Fundamentando seu voto, o Ministro citou, ainda, abalizada doutrina no mesmo sentido, notadamente Arruda Alvim (Código de Processo Civil Comentado, vol. VI, p. 116, item 3.10, 1981, RT), Nelson Nery Junior e Rosa Maria Andrade Nery (Código de Processo Civil Comentado, p. 618, 4ª ed., 1999, RT) e Celso Agrícola Barbi (Comentários ao Código de Processo Civil, vol. I, tomo II, p. 425, item n. 744, 10ª ed., 1998, Forense). Finalizando, é feita pertinente citação de Pontes de Miranda (Comentários ao Código de Processo Civil, tomo II/430, item n. 6, 3ª ed., 1997, Forense): “Suspeição por motivo íntimo – Ao juiz confere o artigo 135, parágrafo único, o direito (não só a faculdade) de se declarar suspeito, ‘por motivo íntimo’. Motivo íntimo é qualquer motivo que o juiz não quer revelar, talvez mesmo não deva revelar. A lei abriu brecha ao dever de provar o alegado, porque se satisfez com a alegação e não exigiu a indicação do motivo. A intimidade criou a excepcionalidade da permissão: alega-se haver motivo de suspeição, sem se precisar provar.”

Já à contradição (que é também uma inconstitucionalidade), deriva do fato de o CNJ usar como justificativa para esta Resolução o artigo 93, IX da Constituição Federal (CF), que determina que todas as decisões de órgão do Poder Judiciário devem ser fundamentadas. Esta mesma CF prescreve em seu artigo 92 que são “órgãos do Poder Judicário” o: I – Supremo Tribunal Federal (STF); I-A- O Conselho Nacional de Justiça; II – o Superior Tribunal de Justiça (STJ).

Diante disso, indaga-se: se o CNJ pretende fazer valer a CF, por que o fez de forma parcial e não total? Se a CF determina que o CNJ é órgão do Poder Judiciário (bem como o são o STF e o STJ), seus membros também deveriam estar inclusos nas imposições da Resolução no. 82 que, por sua vez, inexplicavelmente, atinge somente os magistrados de primeiro e segundo grau.

Este paradoxo fere frontalmente, por conseqüência, o princípio constitucional da isonomia, já que trata pessoas iguais (magistrados) de forma diferente.

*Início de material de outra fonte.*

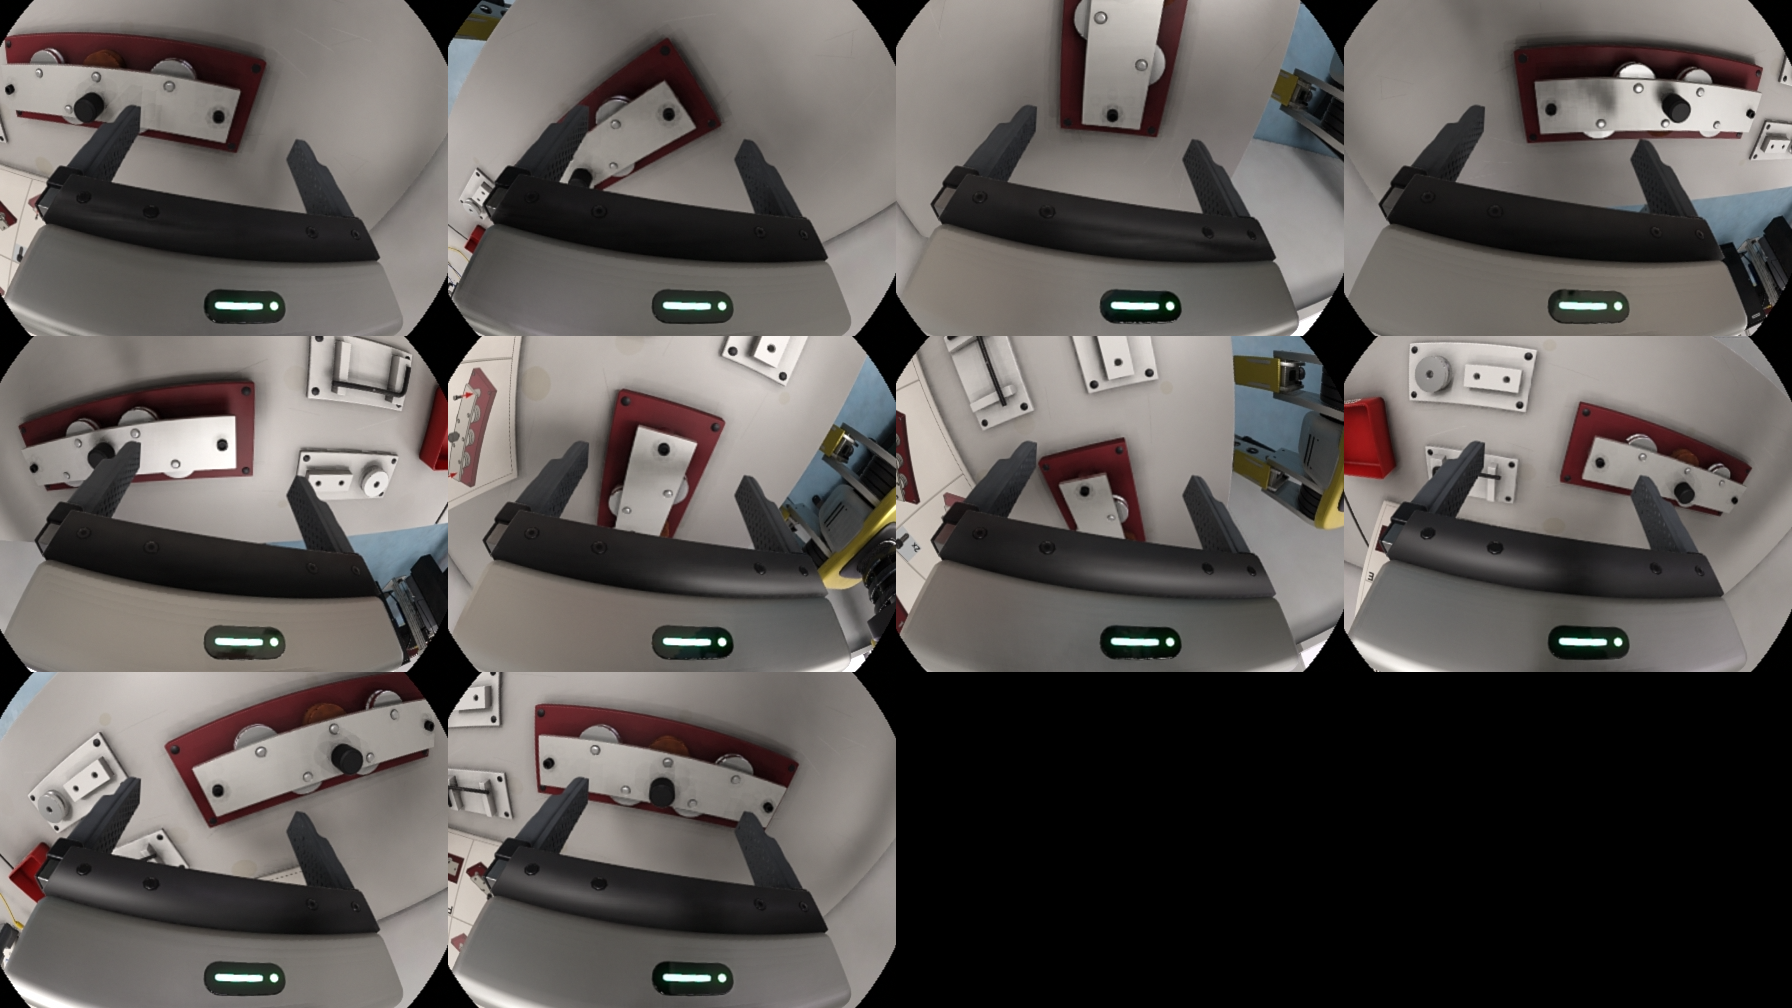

É importante frisar que o julgador que se incumbiu nesta função por concurso público, pelo quinto constitucional ou por livre nomeação de chefe do executivo é considerado magistrado, não havendo razão, portanto, para tratá-los de forma diferente.

A Associação dos Magistrados Brasileiros (AMB) juntamente com a Associação Nacional dos Magistrados da Justiça do Trabalho (ANAMATRA) e a Associação dos Juízes Federais do Brasil (AJUFE) ajuizaram Ação Direta de Inconstitucionalidade (ADIN) – no. 4260-2, relatora Ministra Ellen Gracie.- questionando esta a Resolução no. 82.

Além dos argumentos aqui expostos, também foram levantados na ADIN outros importantes, tais como usurpação de competência da união (CF, artigo 22, I) para legislar sobre Direito Processual (inconstitucionalidade formal) e violação às garantias constitucionais da neutralidade, imparcialidade e independência dos juízes.

A Ministra Elle Gracie, reconhecendo o “inegável interesse da maior parte da magistratura” no julgamento da ação, adotou para a mesma a tramitação abreviada prevista no artigo 12 da Lei 9.868/99 (despacho publicado em 10 de agosto de 2009). Sendo assim, espera-se que esta importante questão seja logo apreciada e, ao fim, que o pleno do STF chegue à mesma conclusão, anteriormente citada, do Ministro Celso de Mello, por quaisquer das razões ora demonstradas e, sobretudo, em nome do reconhecimento de um direito expresso dos magistrados.